Esses setores acreditam que vão resolver os problemas da luta de classes pela via do Judiciário, algo totalmente absurdo. Decerto que Bolsonaro, assim como muitos ex-presidentes, poderia ser julgado por crimes contra o Brasil. Não necessariamente por aquilo corriqueiramente utilizado pela esquerda contra ele, mas por coisas concretas como a privatização da Eletrobrás, por exemplo. Porém, não é isso que está acontecendo: o julgamento de Bolsonaro é visivelmente um julgamento político.
As ações contra ele se dão em torno do fato de que o ex-presidente fez uma reunião com embaixadores na qual afirmou que as urnas eletrônicas brasileiras são muito vulneráveis à fraude. É totalmente anormal alguém ser cassado por isso, é uma verdadeira aberração jurídica.
Temos, portanto, uma situação que, em nome da luta contra a extrema-direita, contra o bolsonarismo, a esquerda começa a ser apologista de uma política repressiva arbitrária das instituições do Estado capitalista. Isso não é uma política de esquerda correta não é uma política socialista, não é uma política revolucionária, nada disso. É um apoio a arbitrariedades que tanto podem ser usadas contra o Bolsonaro como podem ser usadas contra a esquerda, como tem sido usado contra a esquerda o mesmo método. É preciso rejeitar esse tipo de intervenção política reacionária.
Um segundo ponto desta discussão é o seguinte: essa perseguição jurídica contra Bolsonaro dará certo? Vamos supor que nós estivéssemos diante de um cálculo político sem nenhum tipo de princípios, do tipo “precisamos eliminar Bolsonaro seja como for”. Isso será efetivo para esse objetivo? Decerto que não.
No fim, o bolsonarismo vai demonstrar a um amplo setor – e é fácil demonstrá-lo – que o que está acontecendo é uma perseguição política. Nesse sentido, essa operação para tornar Bolsonaro inelegível contribui muito mais para fortalecer o bolsonarismo diante da população do que para enfraquecê-lo. Não vai acabar com o bolsonarismo, é uma mera manobra eleitoral.
Amanhã a burguesia vai precisar de Bolsonaro e vai chamá-lo para intervir na situação política.
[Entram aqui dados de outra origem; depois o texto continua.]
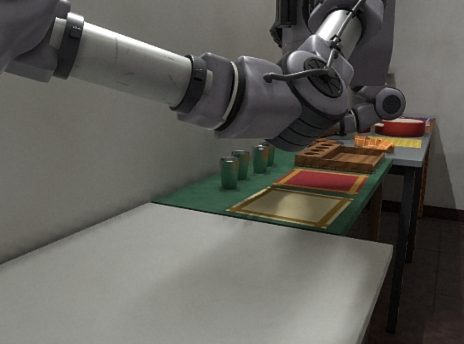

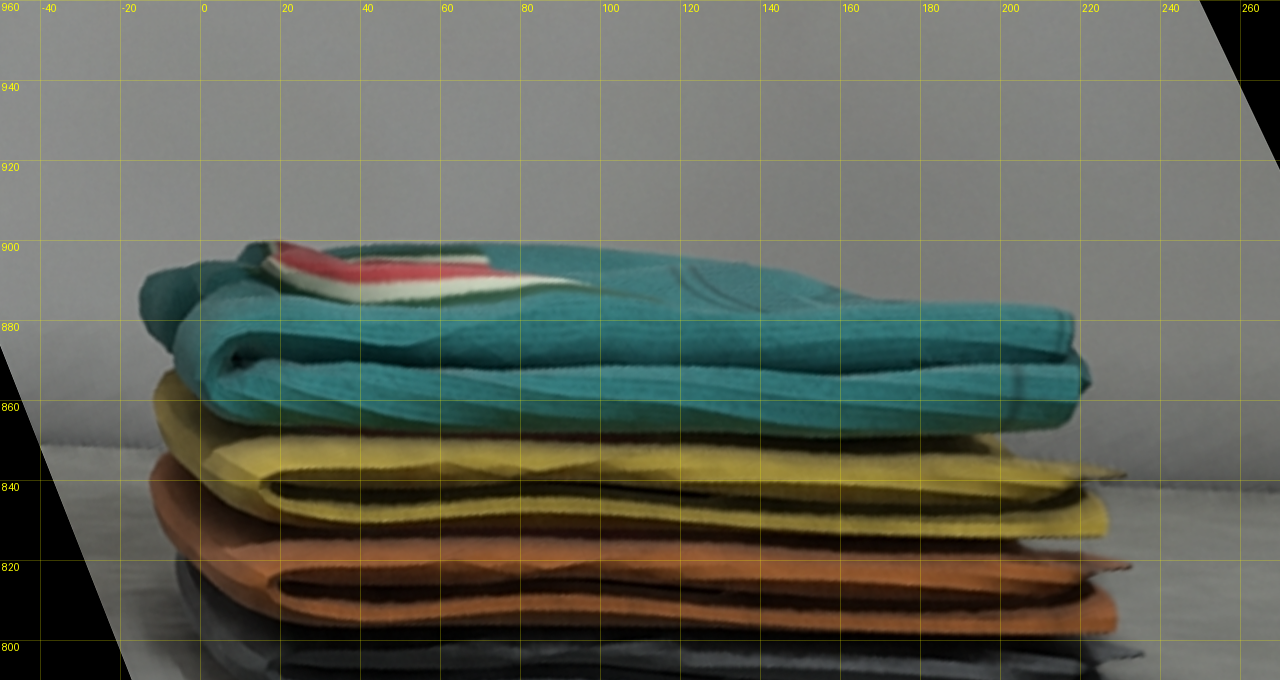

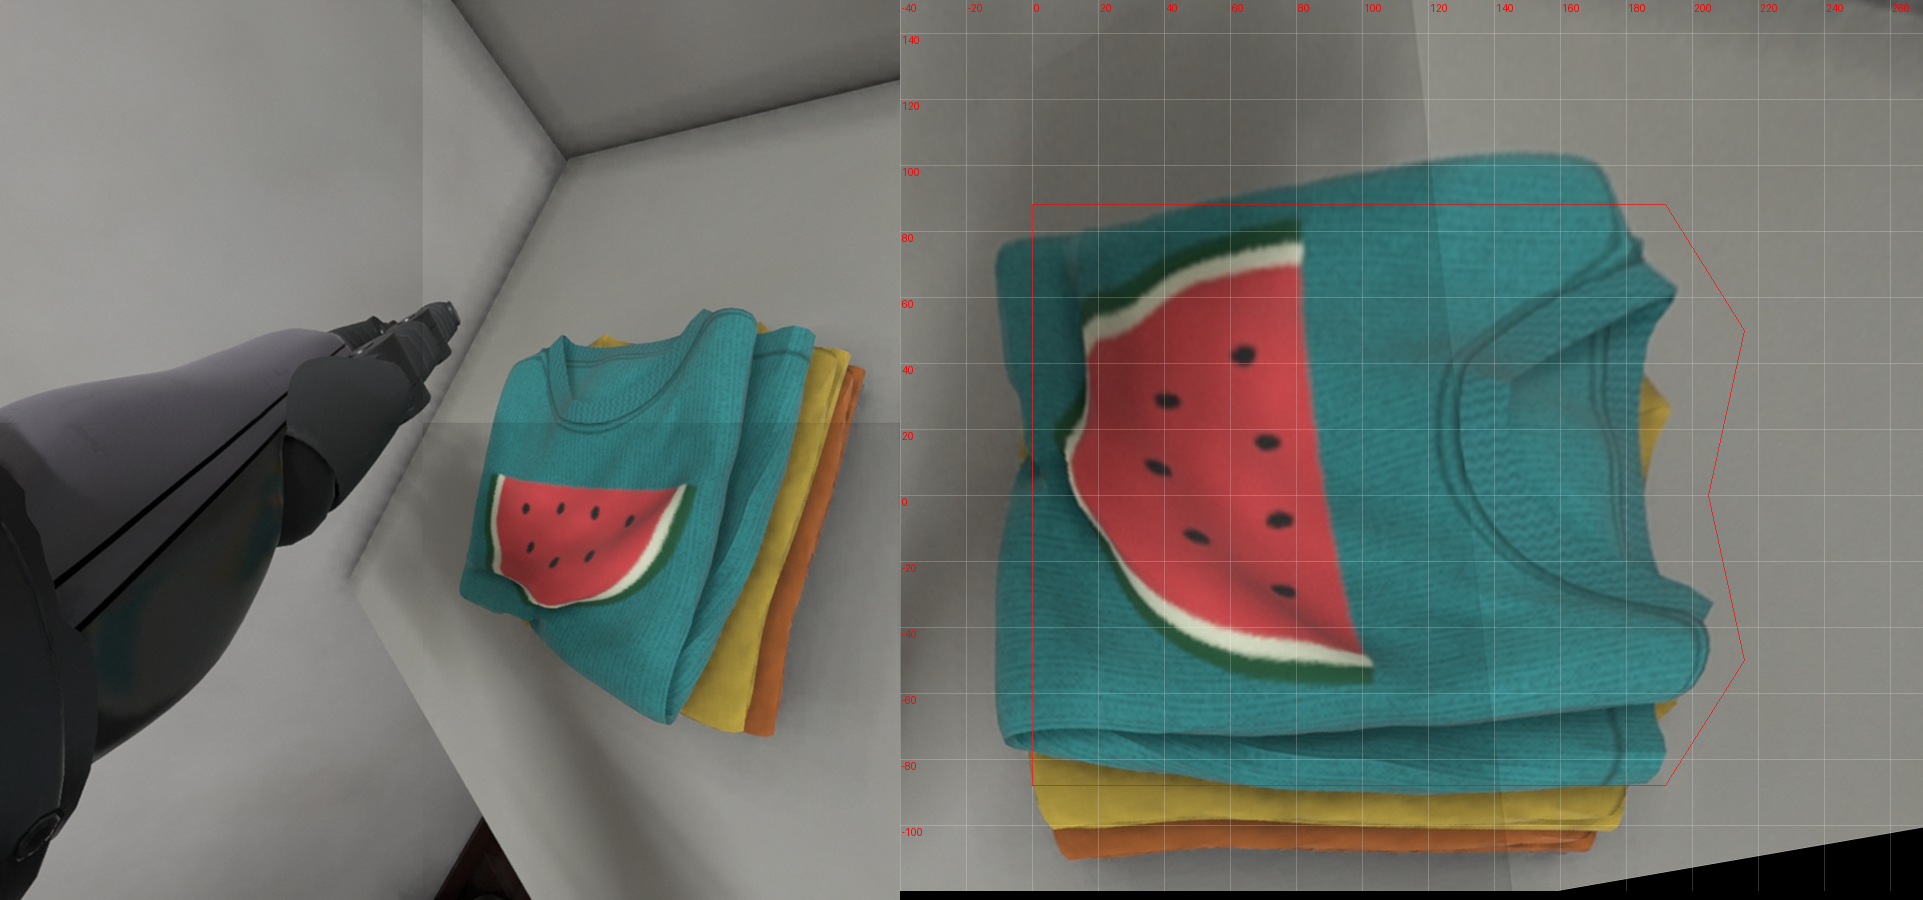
Podem aprovar a inelegibilidade de Bolsonaro por oito anos, mas, logo em seguida, surge uma crise política e a burguesia volta atrás e derruba essa decisão.
Ou seja, trata-se de algo que só serve para manobras de bastidores. Vai fortalecer o bolsonarismo e quem vai ficar com a má fama de realizar essas arbitrariedades é o próprio Lula e a esquerda. Não é à toa que, nos jornais da direita, já se fala nisso: é o “STF a serviço do Lula”.
Portanto, do ponto de vista da luta política, de ganhar a consciência das massas, de romper a frente bolsonarista, isso não acrescente em absolutamente nada. Pelo contrário, é muito evidente que se trata de um tiro que vai sair pela culatra.